Ho had changed back into his civilian clothes before he went to the highway. The driver of the old pickup truck wasn’t much more than twenty.

         “Where you going to late at night?” Ho asked the man.

He grinned in the faint light of the dash. “Going to see my girl friend in Sunan. Had to work late.” He looked over at Ho. “Why you out here in the country with no car?”

“Broke down, have to get some parts to fix it.”

“Bad time to find parts. Probably have to wait until morning.”

Ho agreed. The kid didn’t seem suspicious of him. He hoped it held.

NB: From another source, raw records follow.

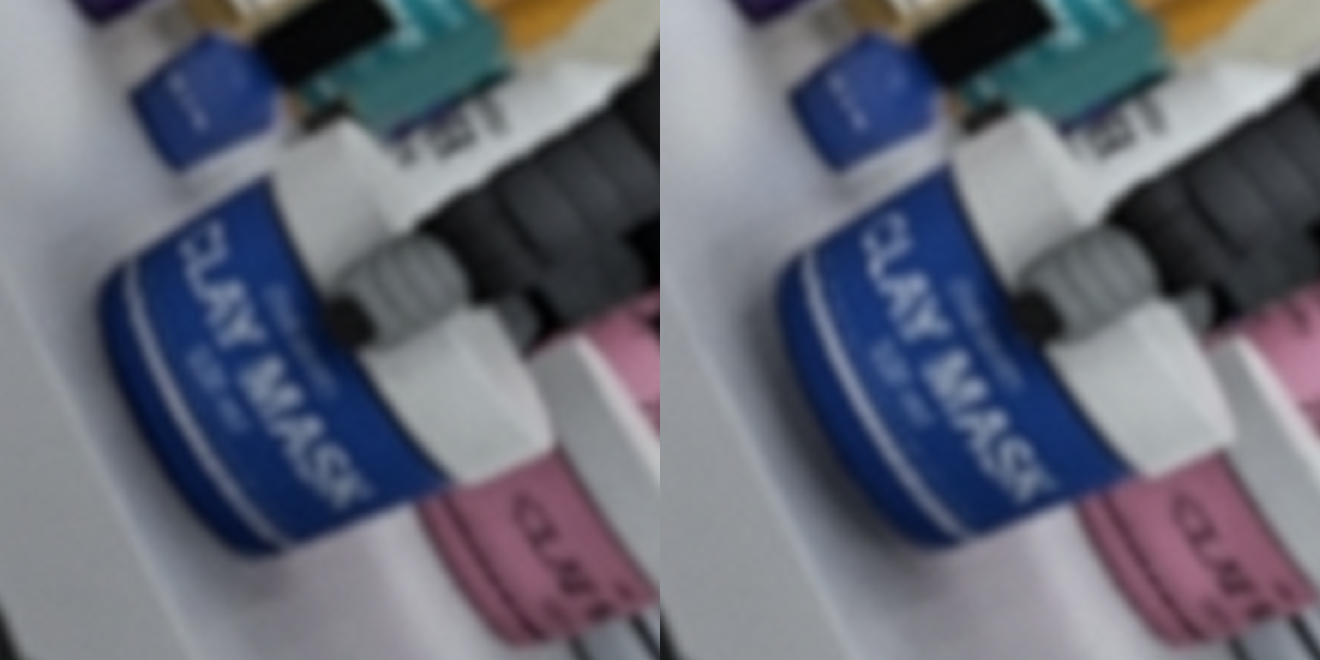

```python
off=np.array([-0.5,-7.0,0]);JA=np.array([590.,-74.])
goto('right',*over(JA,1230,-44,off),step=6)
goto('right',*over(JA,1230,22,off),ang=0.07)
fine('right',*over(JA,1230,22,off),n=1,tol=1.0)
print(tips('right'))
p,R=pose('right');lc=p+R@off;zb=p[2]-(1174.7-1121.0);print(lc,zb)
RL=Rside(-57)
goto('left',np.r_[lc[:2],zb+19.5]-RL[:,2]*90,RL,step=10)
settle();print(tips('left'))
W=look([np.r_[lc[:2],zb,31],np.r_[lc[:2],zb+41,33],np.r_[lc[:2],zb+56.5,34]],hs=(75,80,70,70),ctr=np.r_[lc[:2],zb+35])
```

A half hour later they were in Sunan. He asked the kid to let him off two blocks from his friend’s house and thanked him. It would not be polite to offer him any money for the ride. Ho hurried down the street and found the lights all out at his friend’s house. He had no watch but figured it must be past midnight. He went to the back door and pounded on it.

It took him three times before he saw a light go on and heard a door slam. A minute later the door opened a crack.

“Yeah? Who are you?”

“Hey, buddy, it’s Ho. I’ve got a problem.”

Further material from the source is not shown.